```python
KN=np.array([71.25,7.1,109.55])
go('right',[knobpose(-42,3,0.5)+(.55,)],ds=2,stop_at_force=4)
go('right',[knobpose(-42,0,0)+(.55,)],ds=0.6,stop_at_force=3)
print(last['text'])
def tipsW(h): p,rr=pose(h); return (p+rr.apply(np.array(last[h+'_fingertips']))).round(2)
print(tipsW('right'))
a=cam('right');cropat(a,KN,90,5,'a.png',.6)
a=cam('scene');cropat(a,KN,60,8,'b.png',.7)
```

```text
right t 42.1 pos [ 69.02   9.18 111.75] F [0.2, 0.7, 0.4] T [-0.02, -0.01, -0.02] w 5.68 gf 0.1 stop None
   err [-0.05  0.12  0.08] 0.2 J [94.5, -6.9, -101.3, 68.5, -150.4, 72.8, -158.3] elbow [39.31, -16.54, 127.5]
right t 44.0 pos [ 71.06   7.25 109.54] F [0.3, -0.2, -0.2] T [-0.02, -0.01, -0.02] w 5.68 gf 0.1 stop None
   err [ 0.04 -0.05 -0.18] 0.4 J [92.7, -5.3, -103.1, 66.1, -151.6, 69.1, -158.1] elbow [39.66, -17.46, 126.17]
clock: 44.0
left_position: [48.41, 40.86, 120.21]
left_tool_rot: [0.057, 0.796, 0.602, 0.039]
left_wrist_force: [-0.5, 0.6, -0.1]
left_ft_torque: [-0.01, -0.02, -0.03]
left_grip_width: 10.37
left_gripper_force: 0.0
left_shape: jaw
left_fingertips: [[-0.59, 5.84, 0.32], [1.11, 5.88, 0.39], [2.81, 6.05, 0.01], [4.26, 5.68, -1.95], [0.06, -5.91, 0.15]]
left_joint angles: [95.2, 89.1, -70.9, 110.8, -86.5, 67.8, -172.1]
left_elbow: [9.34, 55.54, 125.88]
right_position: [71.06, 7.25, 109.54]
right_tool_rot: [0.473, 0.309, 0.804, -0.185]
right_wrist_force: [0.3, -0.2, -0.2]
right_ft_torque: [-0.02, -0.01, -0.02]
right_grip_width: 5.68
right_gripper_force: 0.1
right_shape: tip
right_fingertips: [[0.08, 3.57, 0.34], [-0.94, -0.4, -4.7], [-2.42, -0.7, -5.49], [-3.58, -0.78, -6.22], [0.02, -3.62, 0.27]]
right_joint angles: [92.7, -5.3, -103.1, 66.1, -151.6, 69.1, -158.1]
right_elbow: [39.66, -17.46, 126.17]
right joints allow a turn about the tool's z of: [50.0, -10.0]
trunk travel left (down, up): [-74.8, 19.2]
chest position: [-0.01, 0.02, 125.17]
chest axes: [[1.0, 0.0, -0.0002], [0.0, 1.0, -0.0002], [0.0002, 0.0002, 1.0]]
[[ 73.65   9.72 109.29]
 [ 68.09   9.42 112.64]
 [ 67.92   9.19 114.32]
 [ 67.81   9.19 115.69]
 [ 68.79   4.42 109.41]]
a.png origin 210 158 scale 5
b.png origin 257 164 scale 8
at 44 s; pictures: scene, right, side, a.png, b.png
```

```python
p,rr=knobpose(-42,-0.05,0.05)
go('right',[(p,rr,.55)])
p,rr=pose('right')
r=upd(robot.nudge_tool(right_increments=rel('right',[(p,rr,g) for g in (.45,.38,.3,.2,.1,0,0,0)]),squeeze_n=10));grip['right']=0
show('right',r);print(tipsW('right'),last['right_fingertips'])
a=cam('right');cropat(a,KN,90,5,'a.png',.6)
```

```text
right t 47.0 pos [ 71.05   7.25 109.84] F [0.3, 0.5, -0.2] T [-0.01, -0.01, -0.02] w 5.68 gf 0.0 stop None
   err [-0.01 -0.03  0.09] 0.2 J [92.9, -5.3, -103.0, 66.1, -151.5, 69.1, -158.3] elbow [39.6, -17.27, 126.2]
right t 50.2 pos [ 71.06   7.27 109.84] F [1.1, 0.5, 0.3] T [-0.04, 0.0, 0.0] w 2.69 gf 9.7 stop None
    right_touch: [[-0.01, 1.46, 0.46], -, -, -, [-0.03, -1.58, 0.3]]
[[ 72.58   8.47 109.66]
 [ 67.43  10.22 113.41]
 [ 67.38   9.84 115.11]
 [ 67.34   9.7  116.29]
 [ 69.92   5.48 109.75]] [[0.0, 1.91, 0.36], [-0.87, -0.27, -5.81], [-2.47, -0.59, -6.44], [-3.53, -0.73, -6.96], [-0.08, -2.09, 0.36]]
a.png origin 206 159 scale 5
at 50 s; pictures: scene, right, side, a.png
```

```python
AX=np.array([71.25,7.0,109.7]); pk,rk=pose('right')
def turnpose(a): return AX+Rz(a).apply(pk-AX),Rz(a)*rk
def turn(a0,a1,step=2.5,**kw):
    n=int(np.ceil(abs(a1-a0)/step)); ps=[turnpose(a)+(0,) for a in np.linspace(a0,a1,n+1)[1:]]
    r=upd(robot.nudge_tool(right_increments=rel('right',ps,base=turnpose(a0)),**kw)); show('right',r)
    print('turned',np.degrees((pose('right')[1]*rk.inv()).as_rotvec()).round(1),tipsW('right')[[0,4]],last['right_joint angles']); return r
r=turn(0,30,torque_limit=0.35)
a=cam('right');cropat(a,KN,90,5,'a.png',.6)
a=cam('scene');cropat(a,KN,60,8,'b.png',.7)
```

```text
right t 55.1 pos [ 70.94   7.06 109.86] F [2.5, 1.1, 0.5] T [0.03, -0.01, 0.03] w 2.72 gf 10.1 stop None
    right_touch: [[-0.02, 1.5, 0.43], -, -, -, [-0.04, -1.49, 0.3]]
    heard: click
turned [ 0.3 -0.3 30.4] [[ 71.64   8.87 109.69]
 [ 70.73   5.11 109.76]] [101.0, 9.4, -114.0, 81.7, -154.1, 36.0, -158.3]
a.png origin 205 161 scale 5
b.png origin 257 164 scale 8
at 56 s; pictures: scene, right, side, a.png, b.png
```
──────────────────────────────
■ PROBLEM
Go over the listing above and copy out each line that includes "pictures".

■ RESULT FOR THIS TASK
at 44 s; pictures: scene, right, side, a.png, b.png
at 50 s; pictures: scene, right, side, a.png
at 56 s; pictures: scene, right, side, a.png, b.png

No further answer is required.